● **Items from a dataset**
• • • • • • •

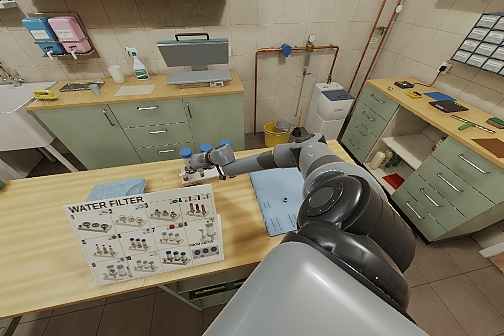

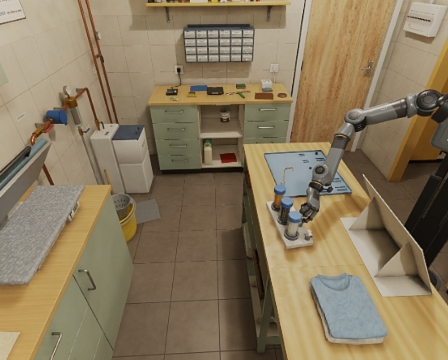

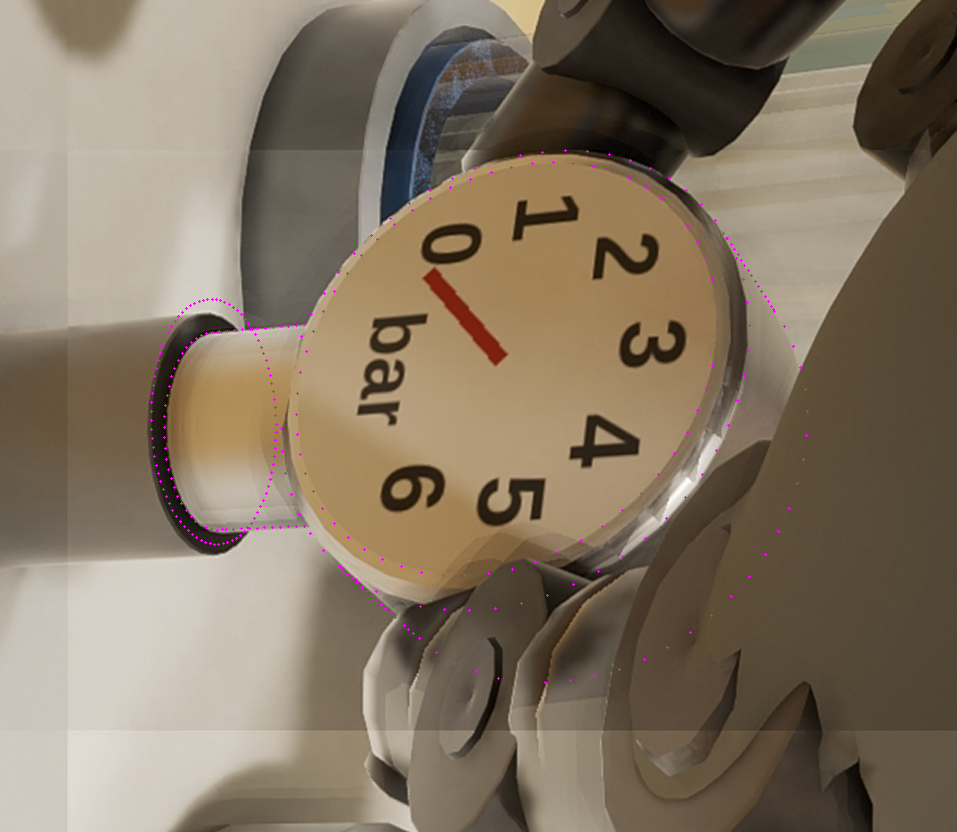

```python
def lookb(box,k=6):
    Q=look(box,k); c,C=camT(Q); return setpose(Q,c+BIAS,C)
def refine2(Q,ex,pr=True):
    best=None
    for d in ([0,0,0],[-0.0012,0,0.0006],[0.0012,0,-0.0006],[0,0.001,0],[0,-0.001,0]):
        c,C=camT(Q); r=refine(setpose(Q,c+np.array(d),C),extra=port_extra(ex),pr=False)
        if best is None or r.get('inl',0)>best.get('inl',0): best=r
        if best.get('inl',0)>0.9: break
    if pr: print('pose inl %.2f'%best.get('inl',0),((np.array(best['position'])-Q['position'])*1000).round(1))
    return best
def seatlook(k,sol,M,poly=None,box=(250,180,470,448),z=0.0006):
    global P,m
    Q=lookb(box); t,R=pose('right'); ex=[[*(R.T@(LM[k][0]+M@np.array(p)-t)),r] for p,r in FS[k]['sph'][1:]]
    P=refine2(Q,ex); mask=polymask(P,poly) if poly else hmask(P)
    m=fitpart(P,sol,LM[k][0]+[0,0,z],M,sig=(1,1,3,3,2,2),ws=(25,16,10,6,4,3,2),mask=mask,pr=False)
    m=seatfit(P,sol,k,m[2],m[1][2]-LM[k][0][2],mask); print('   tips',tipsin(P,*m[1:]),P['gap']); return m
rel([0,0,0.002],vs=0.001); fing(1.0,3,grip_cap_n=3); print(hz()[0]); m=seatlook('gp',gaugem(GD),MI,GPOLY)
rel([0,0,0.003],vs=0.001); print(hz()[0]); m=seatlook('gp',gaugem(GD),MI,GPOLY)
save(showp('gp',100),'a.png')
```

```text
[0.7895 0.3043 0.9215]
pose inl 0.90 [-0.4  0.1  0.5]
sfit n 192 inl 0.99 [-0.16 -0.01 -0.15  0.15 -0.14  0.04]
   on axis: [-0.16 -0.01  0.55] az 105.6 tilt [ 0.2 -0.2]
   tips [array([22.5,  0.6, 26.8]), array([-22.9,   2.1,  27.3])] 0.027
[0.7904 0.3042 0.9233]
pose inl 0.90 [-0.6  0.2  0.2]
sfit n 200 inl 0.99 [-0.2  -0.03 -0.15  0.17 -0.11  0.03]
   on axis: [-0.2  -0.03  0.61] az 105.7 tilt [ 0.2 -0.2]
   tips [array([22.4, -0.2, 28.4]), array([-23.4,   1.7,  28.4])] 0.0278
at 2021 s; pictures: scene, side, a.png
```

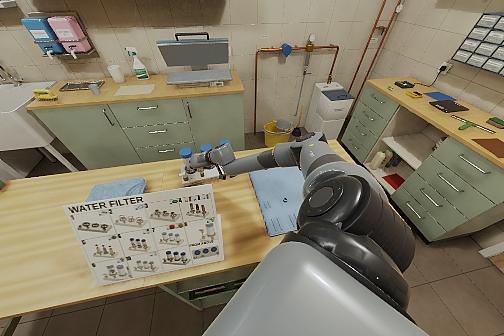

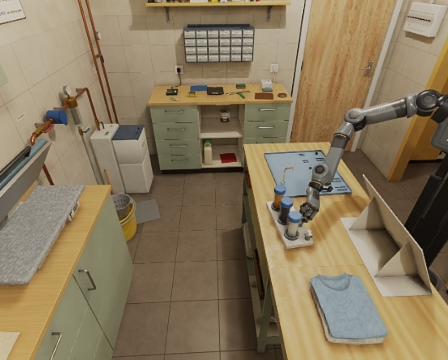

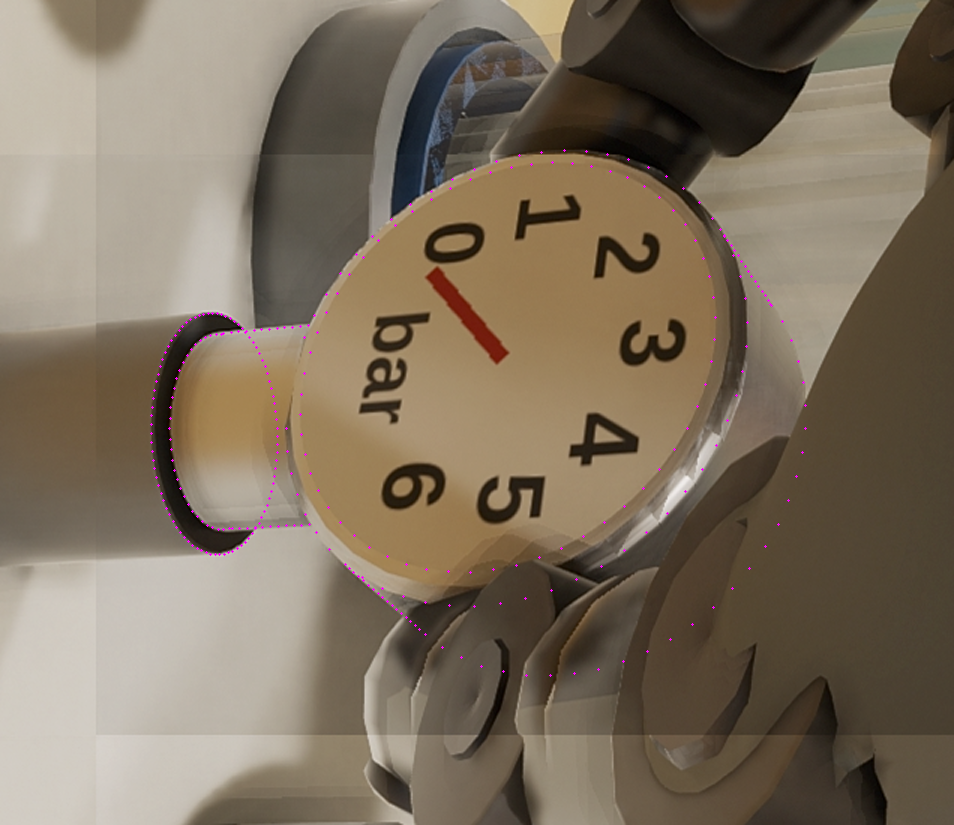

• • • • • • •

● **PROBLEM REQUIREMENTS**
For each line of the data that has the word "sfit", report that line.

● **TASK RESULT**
sfit n 192 inl 0.99 [-0.16 -0.01 -0.15  0.15 -0.14  0.04]
sfit n 200 inl 0.99 [-0.2  -0.03 -0.15  0.17 -0.11  0.03]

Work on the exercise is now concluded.